The BSFrance Lora32u4 II (Lora32U4II for helping Google out) board is an Atmega32U4 processor with a HDP13 Lora transceiver on the same board. As far as I’m aware, the HDP13 is similar to the RFM95W (including pinout), and in my case it seems it has an original Semtech SX1276 (868Mhz radio transceiver) chip installed on the HDP13 module. This board is similar to the Adafruit 32U4 Lora feather, if not equal… (possible schematics for the Lora32u4 board)

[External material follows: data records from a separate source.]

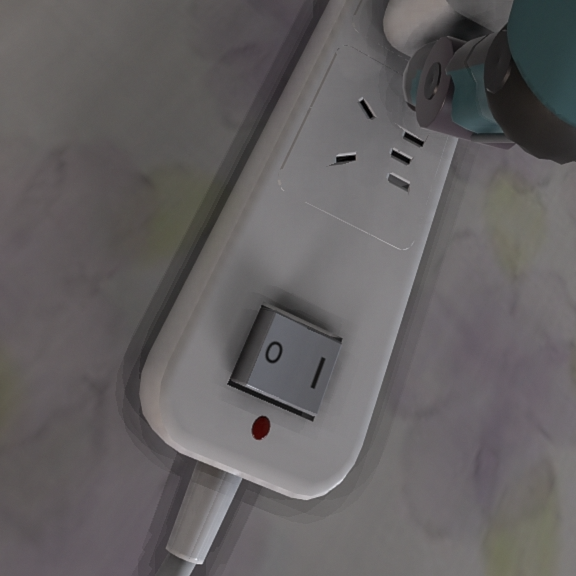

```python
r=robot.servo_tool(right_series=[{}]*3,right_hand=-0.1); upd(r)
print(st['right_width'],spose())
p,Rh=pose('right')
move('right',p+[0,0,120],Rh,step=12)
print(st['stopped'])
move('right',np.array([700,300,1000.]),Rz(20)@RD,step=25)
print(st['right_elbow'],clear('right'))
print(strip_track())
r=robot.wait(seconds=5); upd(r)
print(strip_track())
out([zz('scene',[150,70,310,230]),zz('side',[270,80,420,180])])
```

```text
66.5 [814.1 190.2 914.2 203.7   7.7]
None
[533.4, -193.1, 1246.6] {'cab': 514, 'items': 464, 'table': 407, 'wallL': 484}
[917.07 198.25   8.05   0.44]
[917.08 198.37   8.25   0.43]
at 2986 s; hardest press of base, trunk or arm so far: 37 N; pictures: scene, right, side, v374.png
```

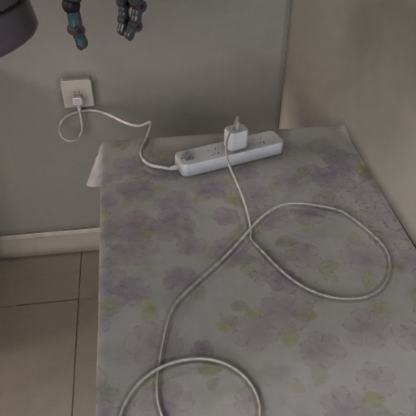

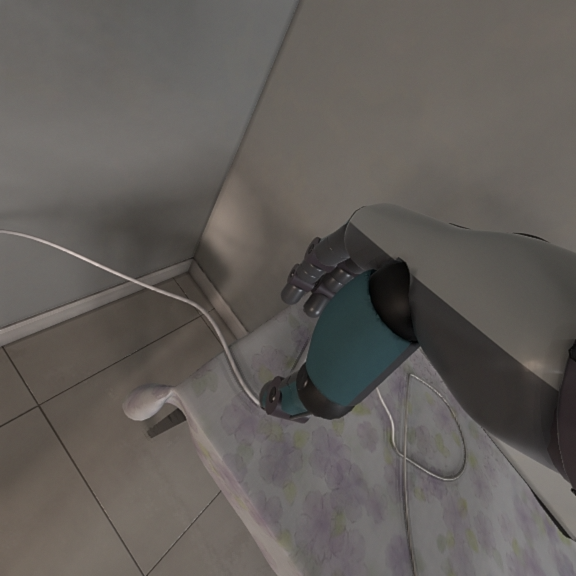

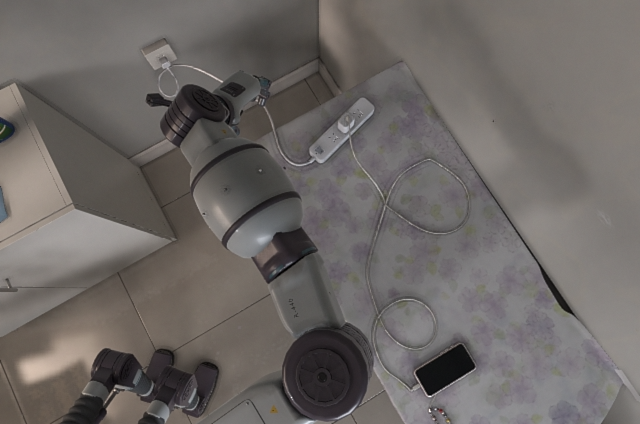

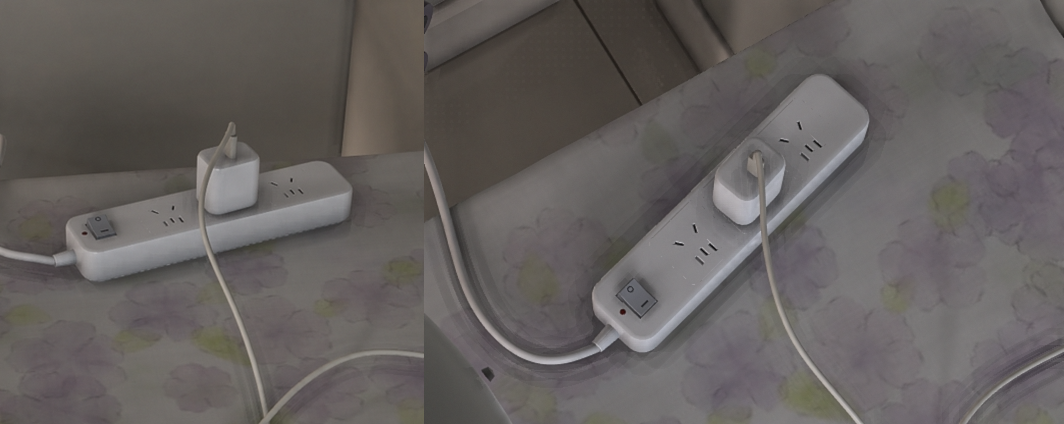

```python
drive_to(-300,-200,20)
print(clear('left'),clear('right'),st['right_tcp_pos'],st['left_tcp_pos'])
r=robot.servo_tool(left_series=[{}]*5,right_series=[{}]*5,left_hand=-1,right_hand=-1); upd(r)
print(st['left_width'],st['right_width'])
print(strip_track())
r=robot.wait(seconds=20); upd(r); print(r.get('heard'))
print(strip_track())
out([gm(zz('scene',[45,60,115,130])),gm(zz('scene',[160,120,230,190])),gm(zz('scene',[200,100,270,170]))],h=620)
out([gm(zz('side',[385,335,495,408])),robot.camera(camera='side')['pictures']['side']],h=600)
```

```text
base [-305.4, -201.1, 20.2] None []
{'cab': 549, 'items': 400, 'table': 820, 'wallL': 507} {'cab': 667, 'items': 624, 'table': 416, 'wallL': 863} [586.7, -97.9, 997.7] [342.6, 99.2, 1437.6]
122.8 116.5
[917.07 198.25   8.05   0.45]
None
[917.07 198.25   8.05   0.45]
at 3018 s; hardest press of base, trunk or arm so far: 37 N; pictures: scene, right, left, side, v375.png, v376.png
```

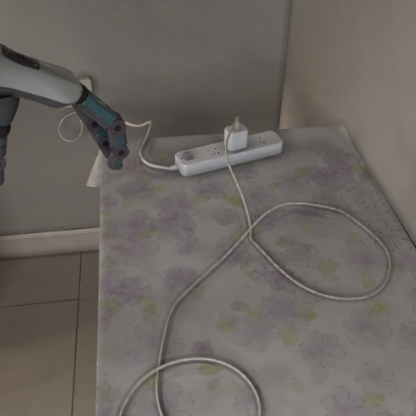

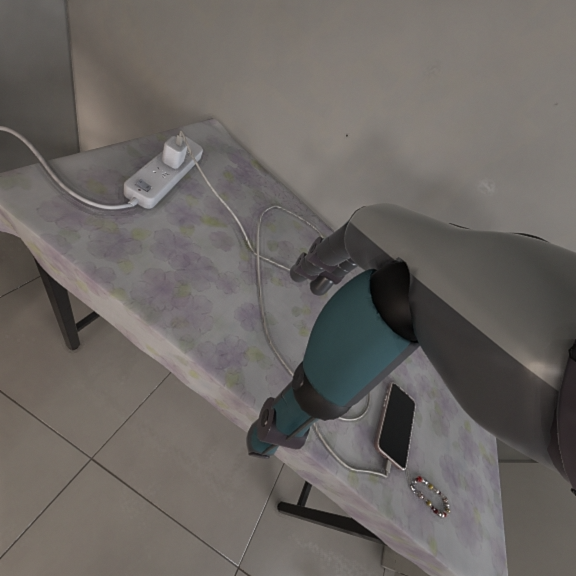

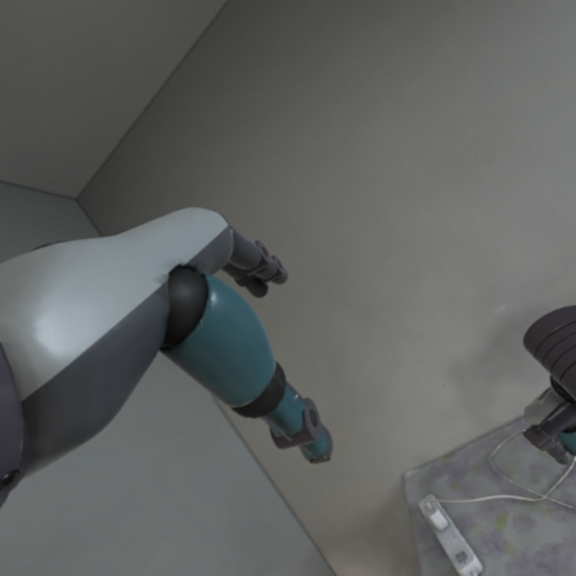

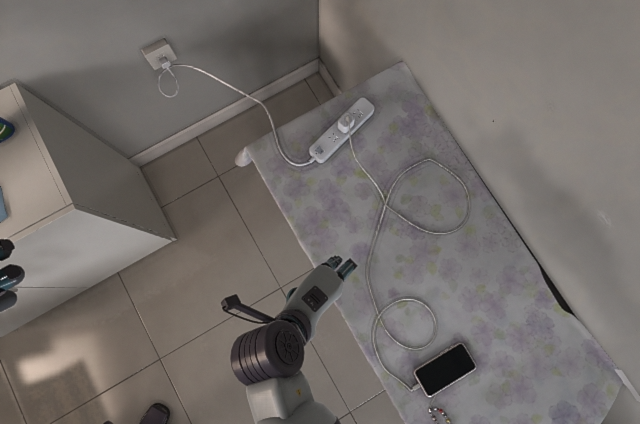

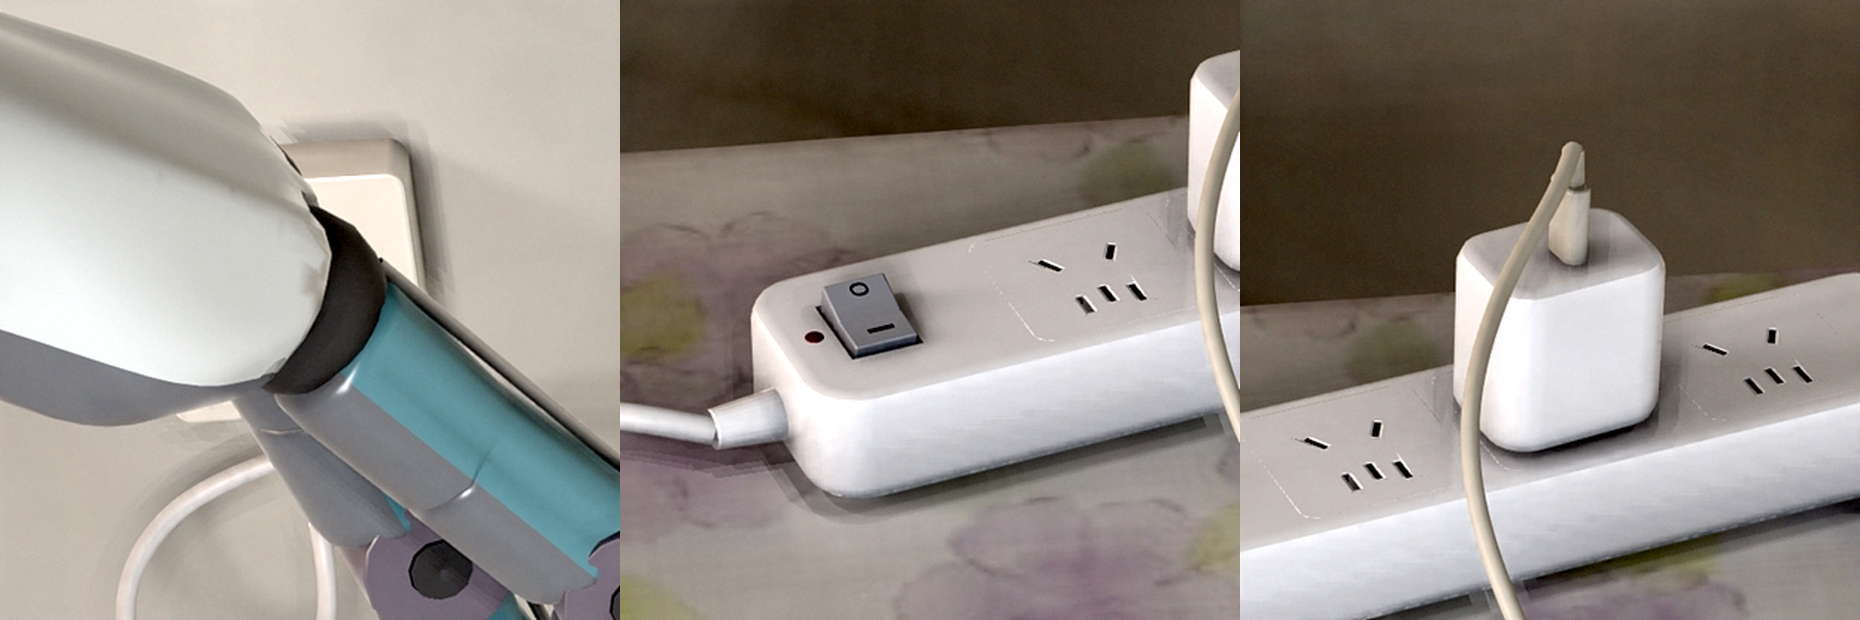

The board hardware includes beside the Lora HDP13 module a LiPo connector with an 2 pin JST PH 2.0mm pin spacing connector and the power supporting electronics.
There are two leds, on orange for LiPo and charger status, that blinks very fast when no LiPo is connected, and a very bright white led that fades in and out when the bootloader is in the programming mode or programming is ongoing. After the bootloader exists and starts the main program, the led shuts off.
This led, as usual in Arduino boards is connected to I/O pin 13, so it is software controllable.

Also the only way to power up the board is either trough the USB port, LiPo battery or 5V to an input pin. No other voltages, like RAW voltages above 5V are supported.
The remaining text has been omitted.